Tuesday, December 21, 2010

Opposing Views


People assume I have a great view of the field from my office in the Durham Bulls Athletic Park. Not!

Our offices are on Blackwell St. alongside the box office. I'm the only staff member with a window, so I can't complain. This is my view...of the sidewalk...and American Tobacco's Fowler Building:


I stumbled across this video from Duke University on YouTube. The development staff for Duke's medical center has offices atop the Diamond View I office building. They have an impressive view of the ballpark. I'm jealous...like the infield...green w/envy!



For more Duke perspectives on Durham, search for Views at Duke on YouTube.

Monday, December 13, 2010

A Tale of Two Cities - Brainpower & Illiteracy


A recent study rated Durham as the fourth "brainiest" metro in America! Portfolio.com and the Business Journal publications ranked brainpower by MSA. Our metro includes Chapel Hill so we get credit for all the advanced degrees at UNC, Duke, NCCU and the local high techies. Here's the Top Ten:

Boulder, Colo; Ann Arbor, Mich.; Washington, D.C.; Durham, N.C.; Fort Collins, Colo.; Bridgeport-Stamford, Conn.; San Jose, Calif.; Boston; Madison, Wis.; and San Francisco-Oakland.

On the other hand, illiteracy in Durham has been pegged as high as 27%. Those are folks who have difficulty with reading, writing and basic math.

My personal contributions to local brainpower are severely limited, but I have persuaded the Durham Bulls and our beloved mascot to promote literacy, and in particular, the Durham Literacy Center.

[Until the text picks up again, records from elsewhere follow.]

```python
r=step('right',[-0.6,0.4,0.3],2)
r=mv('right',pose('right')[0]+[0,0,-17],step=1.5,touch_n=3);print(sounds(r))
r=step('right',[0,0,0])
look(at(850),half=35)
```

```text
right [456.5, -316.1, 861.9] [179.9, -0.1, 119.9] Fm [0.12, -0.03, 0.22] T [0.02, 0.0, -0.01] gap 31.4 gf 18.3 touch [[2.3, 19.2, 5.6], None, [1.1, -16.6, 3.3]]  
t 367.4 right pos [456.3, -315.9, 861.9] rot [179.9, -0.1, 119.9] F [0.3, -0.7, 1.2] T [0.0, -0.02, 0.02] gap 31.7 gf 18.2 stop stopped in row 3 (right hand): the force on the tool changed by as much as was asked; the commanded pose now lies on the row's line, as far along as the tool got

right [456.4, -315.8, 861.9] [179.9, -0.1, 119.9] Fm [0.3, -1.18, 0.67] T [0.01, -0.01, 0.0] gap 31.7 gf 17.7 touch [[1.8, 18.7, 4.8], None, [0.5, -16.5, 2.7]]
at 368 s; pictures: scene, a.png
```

The DLC turned 25 this year and is launching a $2.5 million capital campaign to improve/expand its services. The DLC is a United Way Agency of Excellence...well run operation...by Executive Director Reggie Hodges with a deeply committed cadre of volunteers. (www.durhamliteracy.org) Durhamite and Bull Durham producer Thom Mount is a DLC booster...in Hollywood. His late Mother was a long-time volunteer.

Confession: Our READ poster is a knock-off, albiet a clever one. (After all, the E in Wool E. Bull stands for education.) President Obama was ahead of us. He posed for this one as a US Senator for the Skokie IL public library.

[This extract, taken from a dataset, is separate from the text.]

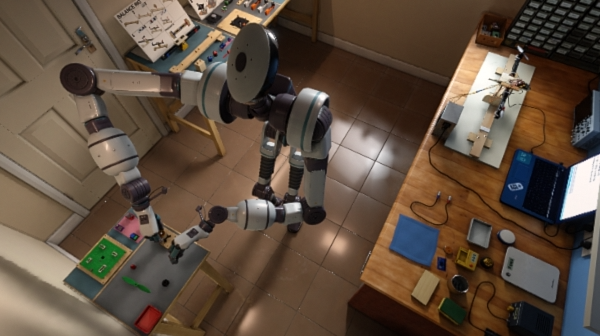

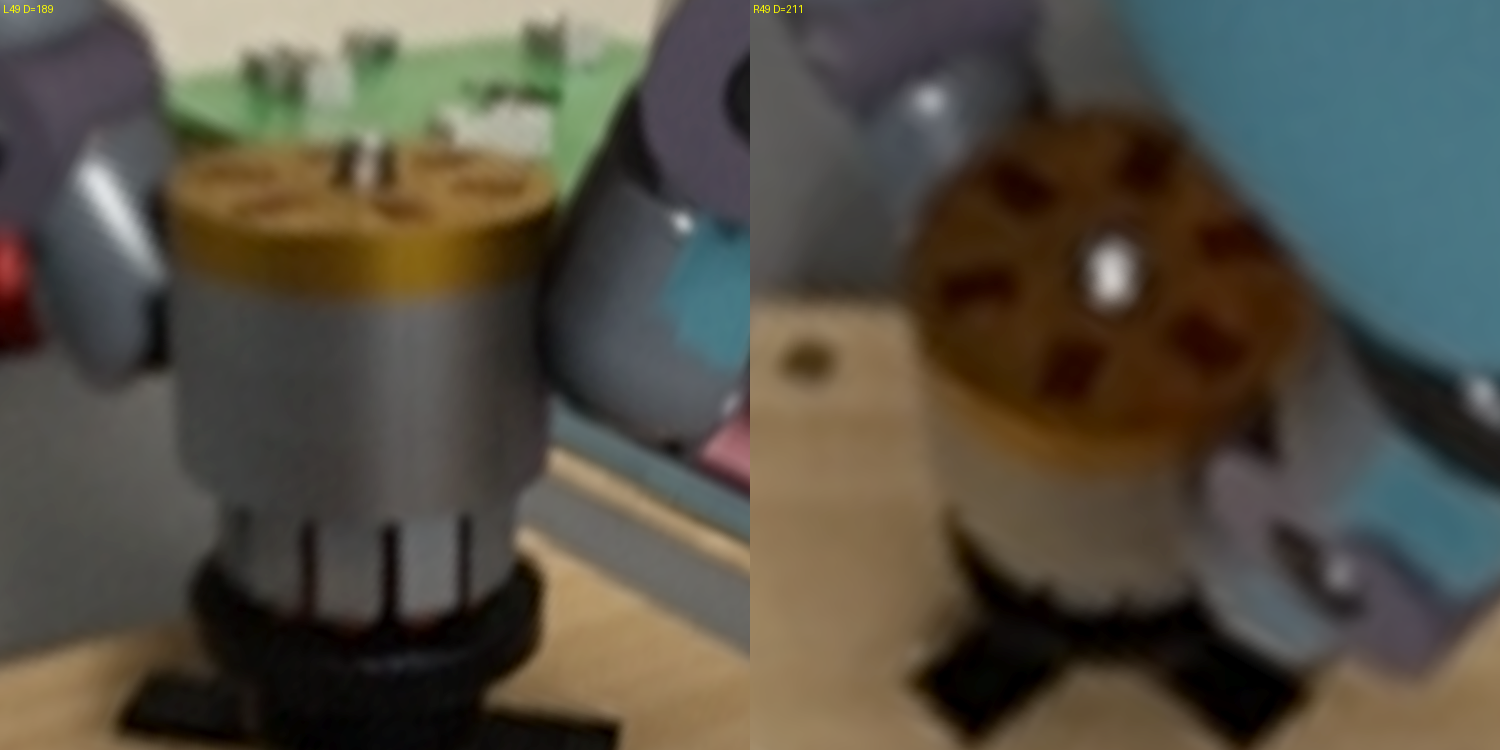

You can jump on the bandwagon by jumping on our Facebook page. The Bulls will donate a buck to the Durham Literacy Center for every new Facebook fan that we nab during December.

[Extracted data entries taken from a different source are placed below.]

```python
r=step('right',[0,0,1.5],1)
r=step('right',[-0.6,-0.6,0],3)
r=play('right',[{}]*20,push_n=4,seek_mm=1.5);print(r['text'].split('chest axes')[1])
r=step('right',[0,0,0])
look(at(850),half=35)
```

Yes, we're buying our friends...but its for a very good cause.

Wednesday, December 8, 2010

Winter Meetings...brrrr!



We're at the Baseball Winter Meetings in Orlando. At Disney's Swan and Dolphin. Sunny Florida...except it was a record breaking 31 degrees overnight. Disney had to cover the tender tropical plants yesterday. Here's a shot of the beach. Empty!

Enough whining about the weather. We are all about business (when we're not in someone's hospitality suite.)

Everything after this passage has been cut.